Listening is an essential skill for any business leader. It’s how you build strong relationships, make informed decisions, collaborate effectively and maintain a strong workplace culture.
If you can learn to listen well, you’ll become a great leader, not just a good one.
This is especially so at a people-centered business like Wolff Olins – the global branding consultancy where I am CEO – where the output is the thoughts, ideas and creativity of our people.
Listening to client needs and ambitions, alongside what our own people are thinking and feeling, is critically important. Here are a few thoughts gained over the last 30 years.
By ‘listening well’, I mean listening effectively. Some call this being an active listener. But in my experience, that’s just one of three core components.
Active intention
This means having a clear-eyed and committed understanding of the objective you want to achieve by listening. Typically, this is to explore or find something out.
An important part of my role involves uncovering and exploring the potential and creativity of my team. This typically involves understanding what is motivating and what is not, what’s helping or hindering and ensuring we have a strong shared sense of purpose and direction.
Our annual internal survey is just one valuable tool I use. Every year, we ask our people for their views on where we’re heading, how we’re doing and how to best support both them and our clients better. This is not just a box ticking exercise. We give everyone the space to share what they think and how they feel to the extent they wish to.

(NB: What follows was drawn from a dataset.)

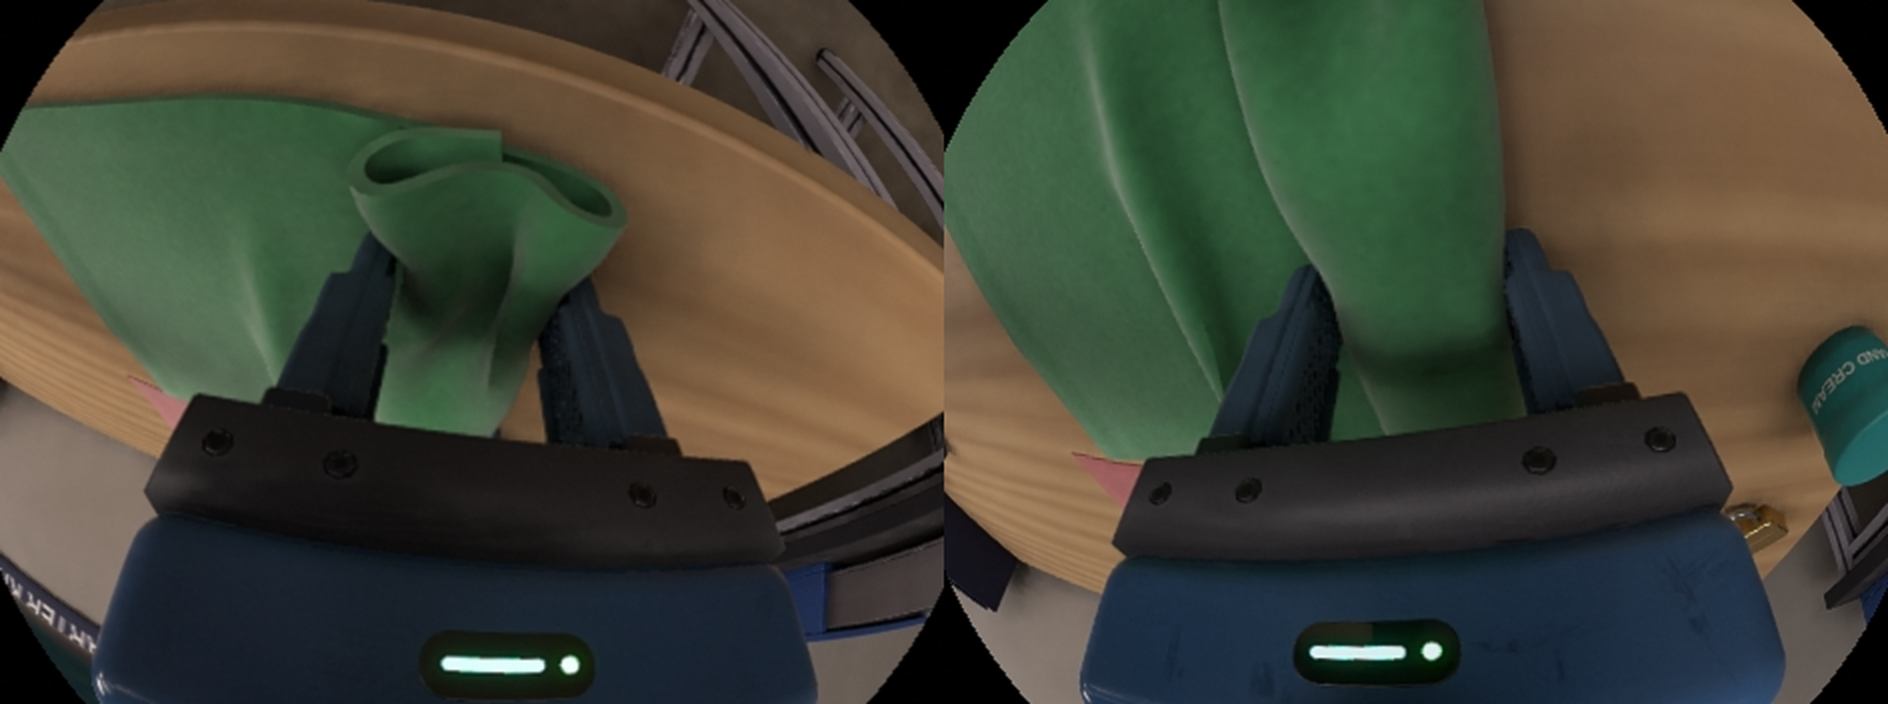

Questions revolve around three pillars: great work (relating to how we’re feeling about the quality of our output), healthy growth (relating to how positive and rewarding people find the work they do and how it’s helping us and our clients to grow) and, finally, how much we’re enjoying the ride – which, for some, is about personal development and for others may be about the things they want to work on.
More importantly, I spend personal time with our people around the world to understand what’s uppermost in their minds. Listening in these ways is critical to understanding how best to inspire and support our people to do their best and most rewarding work.
Being present
This means focusing on what’s being said without distractions. Putting aside your phone and moving away from other screens and, if there’s an opportunity, choosing an environment for the discussion – where you know you won’t be distracted and that feels good to be in. It also means being prepared to put your own agenda, biases and current distractions to one side and fully commit to what’s in front of you and what you’re hearing.
Embrace silence
Asking questions when listening, especially open-ended questions, allows others to elaborate and demonstrates that you are with them. Leave room for – and embrace, rather than be afraid of – silence. It’s often the secret to unlocking understanding.
Resisting the urge to fill an awkward pause is a technique often used by journalists in the knowledge that it is in gaps in a conversation that the most valuable information is often shared.
Your silence is useful for other reasons too.
It can show respect – conveying your willingness to wait for someone to tell you something in their own way. It frees you up to pay attention to body language, hesitations and other non-verbal cues and it allows you to discern what’s not being said that may be important.
All business leaders should take time to consider how it feels to be fully listened to. It’s a powerful experience. And an important lesson – in both business and in life.
Sairah Ashman is global CEO of brand consultancy Wolff Olins.